Defense counsel's failure to move to dismiss the indictment because of the time that transpired between the sale and the date the indictment was filed did not constitute ineffective assistance of counsel. Defendant was not incarcerated on these charges until after the indictment was returned and he was arrested. Moreover, he has failed to demonstrate how he was prejudiced by the time it took to secure this indictment after the sale took place or that the delay was part of a deliberate effort to compromise his ability to mount a proper defense at trial ( see People v. Taranovich, 37 N.Y.2d 442, 445–447, 373 N.Y.S.2d 79, 335 N.E.2d 303 [1975]; People v. Weatherspoon, 86 A.D.3d 792, 792–793, 927 N.Y.S.2d 217 [2011], lv. denied 17 N.Y.3d 905, 933 N.Y.S.2d 660, 957 N.E.2d 1164 [2001]; People v. Ruise, 86 A.D.3d 722, 722–723, 926 N.Y.S.2d 754 [2011], lv. denied 17 N.Y.3d 861, 932 N.Y.S.2d 27, 956 N.E.2d 808 [2011]; People v. Striplin, 48 A.D.3d 878, 879–880, 851 N.Y.S.2d 685 [2008], lv. denied 10 N.Y.3d 871, 860 N.Y.S.2d 497, 890 N.E.2d 260 [2008]; People v.

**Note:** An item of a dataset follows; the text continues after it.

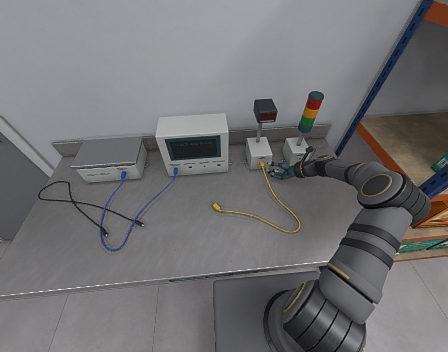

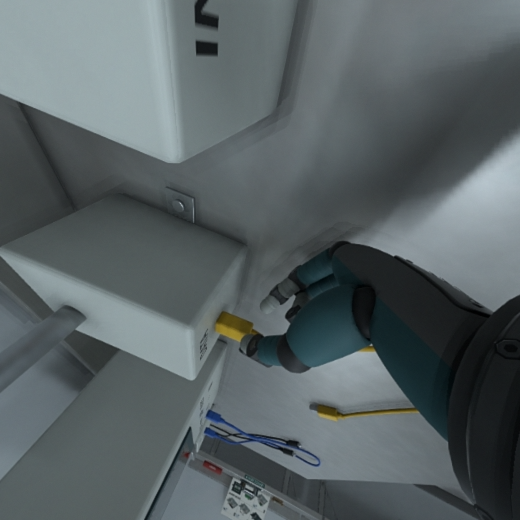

Garcia, 46 A.D.3d 1120, 1120–1121, 853 N.Y.S.2d 174 [2007], lv. denied 10 N.Y.3d 863, 860 N.Y.S.2d 489, 890 N.E.2d 252 [2008] ). Finally, considering defendant's criminal history, the sentence imposed—far less than the maximum ( see Penal Law § 70.45[2][e]; § 70.70[3] [b][i] )—was not harsh or excessive, and we do not find any extraordinary circumstances or an abuse of discretion warranting a modification of the sentence imposed ( see People v. Danford, 88 A.D.3d 1064, 1068, 931 N.Y.S.2d 137 [2011]; People v. Bailey, 80 A.D.3d 999, 1002, 915 N.Y.S.2d 368 [2011] ).
ORDERED that the judgment is affirmed.